FILE - A Pakistani child receives a polio vaccine by a health worker in Islamabad, Nov. 26, 2013.
FILE - A Pakistani child receives a polio vaccine by a health worker in Islamabad, Nov. 26, 2013.
Officials in Pakistan have criticized as "overreaction" recent cross-border travel restrictions India has imposed to prevent the polio virus from entering the country.

Pakistan, Nigeria and Afghanistan are the only three nations across the globe where the crippling disease remains endemic.

Last week, the Indian diplomatic mission in Islamabad announced that travelers from Pakistan, both adults and children, would require mandatory polio vaccination at least six weeks prior to undertaking a trip to India.

The mission said that that the policy, which will come into effect from January 30, 2014, was meant "to safeguard India's polio-free status attained after sustained efforts and investment".

But Pakistani authorities have criticized the move.

Pakistan's advisor on national security and foreign affairs, Sartaj Aziz, told reporters in Islamabad late on Saturday, "It [India's polio ban] is unfortunate. I think it is an overreaction because people traveling from Afghanistan [to India] face no such restrictions."

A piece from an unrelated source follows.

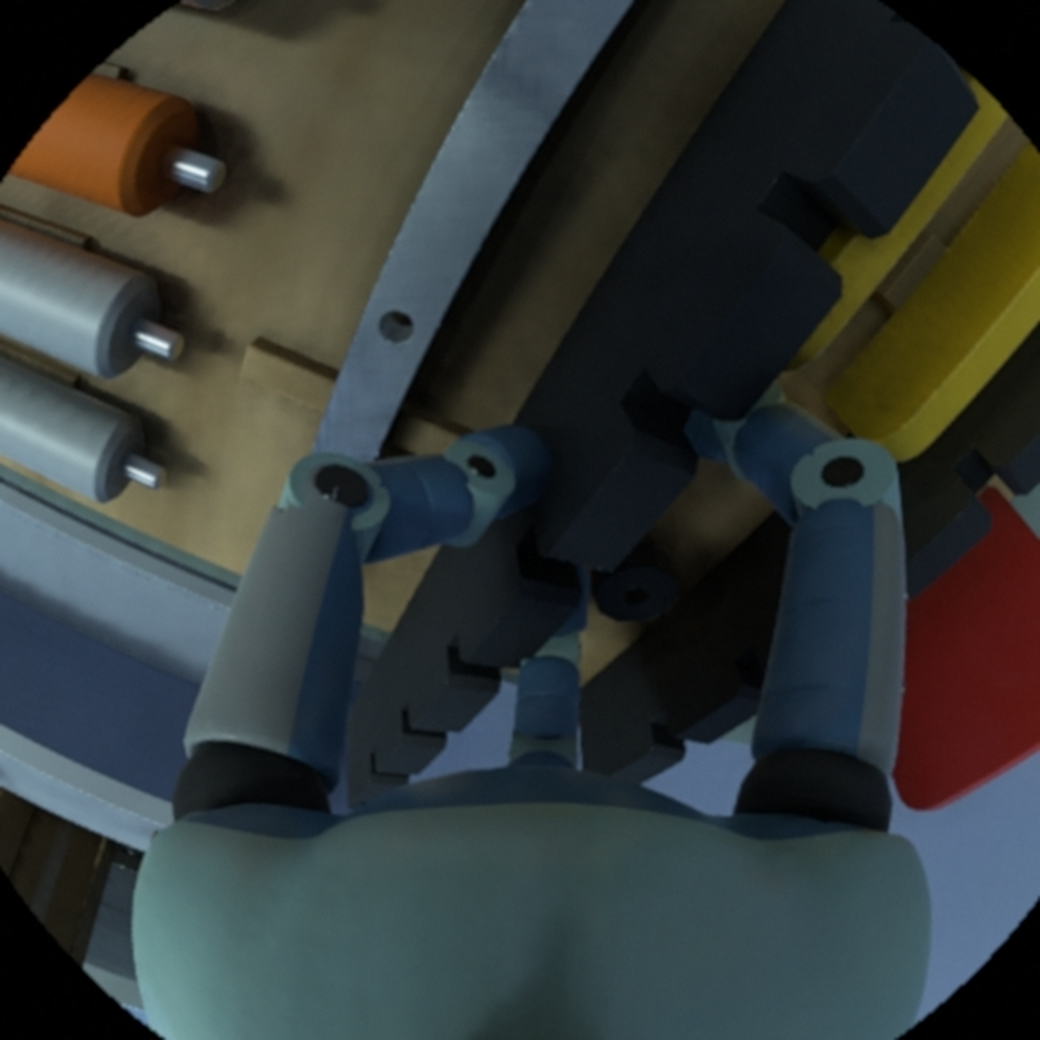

He added that Pakistan was strengthening its anti-polio drive so the disease did not become "a pretext" for denying visas to Pakistanis.

Indian officials, however, insist that the new policy is applicable to travelers not just from Pakistan but all countries where polio is endemic or where victims are reported.

The ban, many believe, will make cross-border travel difficult for hundreds of thousands of Pakistanis who have families in India.

Pakistan's polio immunization efforts have suffered critical setbacks in recent years. Islamist militants linked to the al-Qaida terror network in insurgency-hit northwestern tribal areas have banned national vaccination drive on suspicions the American CIA is using it to gather information.

In addition, attacks elsewhere in the country on polio teams have left some members of vaccination teams and security personal escorting them dead. The suspicions about the anti-polio drive and the deadly attacks are cited as primary reasons for a surge in polio cases in Pakistan.

World Health Organization recorded 72 cases so far this year in Pakistan compared to 58 in 2012. The WHO confirmed last month that an outbreak of polio in war-hit Syria that affected more than dozen children was linked to a strain of the virus from Pakistan.